I have a bit of a disclaimer to put forth here. I’m no hackintosh guru. I’m a linux guy, and I just went into this thing gung ho with some googlefu and irc. The main places for discussion on this are on the forums at insanelymac, the wiki at osx86project.org or chatting with the guys at #JaS.dvd or #osx86 on irc.macspeak.net. The following is probably the wrong way of doing this, but it’s the way that worked for me.

After multiple failed installs, I figured out I had to burn the iso at 1.0x, as for some reason, it’s a bit finicky otherwise. I installed about 6 times, booting my system in verbose mode (hit f8 then type -v on boot). I kept getting a failure loading the com.apple.family.IOStorage kext. It took me that many tries to figure out you have to customize the install in order to get a successful boot. If you click the customize button when installing, there’s a whole “JaS” section.

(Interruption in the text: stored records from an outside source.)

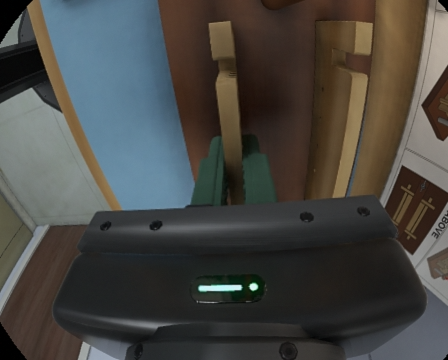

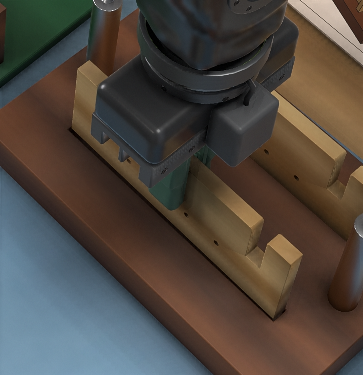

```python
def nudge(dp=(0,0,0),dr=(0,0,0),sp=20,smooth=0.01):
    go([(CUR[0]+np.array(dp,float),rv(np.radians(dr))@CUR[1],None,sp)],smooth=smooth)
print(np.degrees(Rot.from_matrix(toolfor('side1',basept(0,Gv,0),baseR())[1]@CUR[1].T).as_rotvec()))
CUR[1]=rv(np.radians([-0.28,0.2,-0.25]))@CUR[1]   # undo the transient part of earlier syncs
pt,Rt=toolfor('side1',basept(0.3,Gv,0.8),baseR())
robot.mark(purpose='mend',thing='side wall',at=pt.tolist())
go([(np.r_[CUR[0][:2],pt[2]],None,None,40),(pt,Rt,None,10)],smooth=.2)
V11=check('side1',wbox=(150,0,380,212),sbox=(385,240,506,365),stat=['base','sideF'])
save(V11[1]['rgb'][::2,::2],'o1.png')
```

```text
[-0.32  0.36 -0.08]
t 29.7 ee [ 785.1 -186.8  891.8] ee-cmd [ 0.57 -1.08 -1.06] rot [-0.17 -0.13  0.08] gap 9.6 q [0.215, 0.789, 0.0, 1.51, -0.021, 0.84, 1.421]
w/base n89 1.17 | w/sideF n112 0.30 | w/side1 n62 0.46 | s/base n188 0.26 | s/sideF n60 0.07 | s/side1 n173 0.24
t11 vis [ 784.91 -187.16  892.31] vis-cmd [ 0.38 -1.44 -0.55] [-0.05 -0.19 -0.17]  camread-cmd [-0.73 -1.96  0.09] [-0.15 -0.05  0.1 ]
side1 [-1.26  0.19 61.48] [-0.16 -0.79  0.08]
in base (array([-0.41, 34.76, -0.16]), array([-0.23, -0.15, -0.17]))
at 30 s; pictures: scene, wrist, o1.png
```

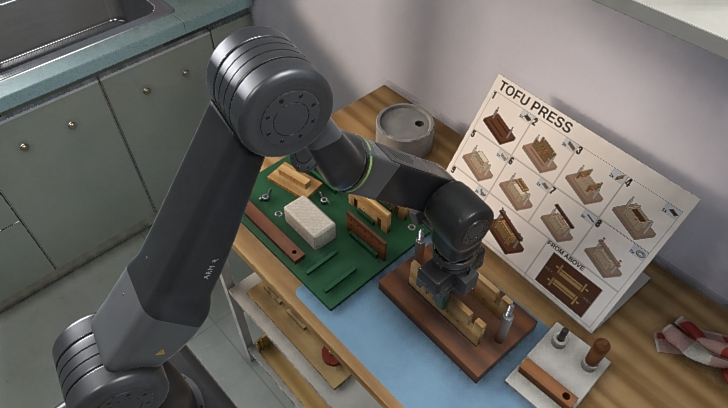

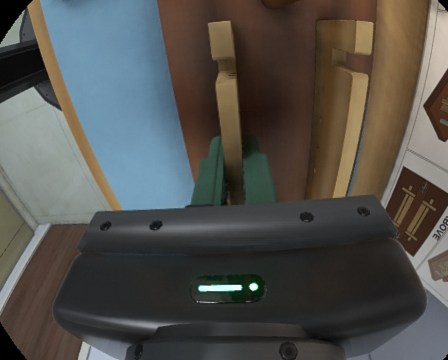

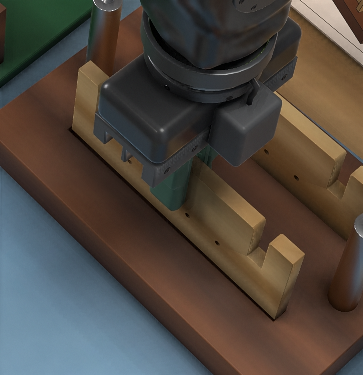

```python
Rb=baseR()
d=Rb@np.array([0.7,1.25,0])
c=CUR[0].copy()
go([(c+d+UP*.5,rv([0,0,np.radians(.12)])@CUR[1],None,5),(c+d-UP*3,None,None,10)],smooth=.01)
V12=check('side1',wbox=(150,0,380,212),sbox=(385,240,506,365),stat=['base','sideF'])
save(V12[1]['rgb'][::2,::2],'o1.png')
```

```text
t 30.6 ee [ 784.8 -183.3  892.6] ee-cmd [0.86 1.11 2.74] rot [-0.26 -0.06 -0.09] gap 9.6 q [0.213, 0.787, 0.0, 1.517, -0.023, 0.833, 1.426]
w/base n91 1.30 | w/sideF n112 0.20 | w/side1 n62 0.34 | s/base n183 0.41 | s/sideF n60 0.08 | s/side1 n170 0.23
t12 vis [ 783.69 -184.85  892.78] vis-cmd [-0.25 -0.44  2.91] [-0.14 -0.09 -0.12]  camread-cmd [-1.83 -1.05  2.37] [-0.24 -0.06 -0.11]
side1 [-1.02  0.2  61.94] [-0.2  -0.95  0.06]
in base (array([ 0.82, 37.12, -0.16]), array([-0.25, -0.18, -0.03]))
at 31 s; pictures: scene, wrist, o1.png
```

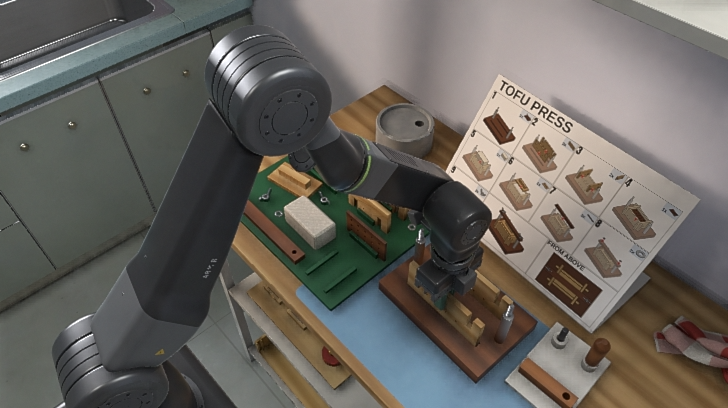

I selected the semethex kernel, since it’s safe, and some other fixes, and eventually got my system to boot. From reading the HCL on the wiki, I knew the 865G integrated video wouldn’t work with Quartz Express and Core Image acceleration, so I had purchased a PCI nvidia 5500fx card with 256 megs of ram for about $50 on ebay. This motherboard didn’t have any agp or pci-e slots, or else I would have gone for something nicer. A recent development of macvidia drivers, has allowed almost all nvidia cards to work with full accelleration in osx86! It’s a kernel extension called Titan.kext, and it does the bios’ job of initializing the video cards the way they want.

Installing Titan

To install titan, I downloaded the kext from omni’s blog, and unzipped it onto my Desktop. Then I opened up a terminal and did the following:

sudo -s
mv ~/Desktop/Titan.kext /System/Library/Extensions
chmod -R 755 /System/Library/Extensions/Titan.kext
chown -R root:wheel /System/Library/Extensions/Titan.kext
rm /System/Library/Extensions.kextcache /System/Library/Extensions.mkext
reboot

Then the machine rebooted into the glory of a fully accelerated high resolution desktop. To check if graphics acceleration was working, I simply opened a terminal and typed:
system_profiler SPDisplaysDataType
which spat out:

Graphics/Displays:

NVIDIA GeForce FX 5500:

Chipset Model: NVIDIA GeForce FX 5500
Type: Display
Bus: PCI
VRAM (Total): 256 MB
Vendor: NVIDIA (0x10de)
Device ID: 0x0326
Revision ID: 0x00a1
Displays:
DELL 2405FPW:
Resolution: 1920 x 1200 @ 60 Hz
Depth: 32-bit Color
Core Image: Supported
Main Display: Yes
Mirror: Off
Online: Yes
Quartz Extreme: Supported
Display:
Status: No display connected

(emphasis mine)
Showing Core Image and Quartz Extreme as functioning.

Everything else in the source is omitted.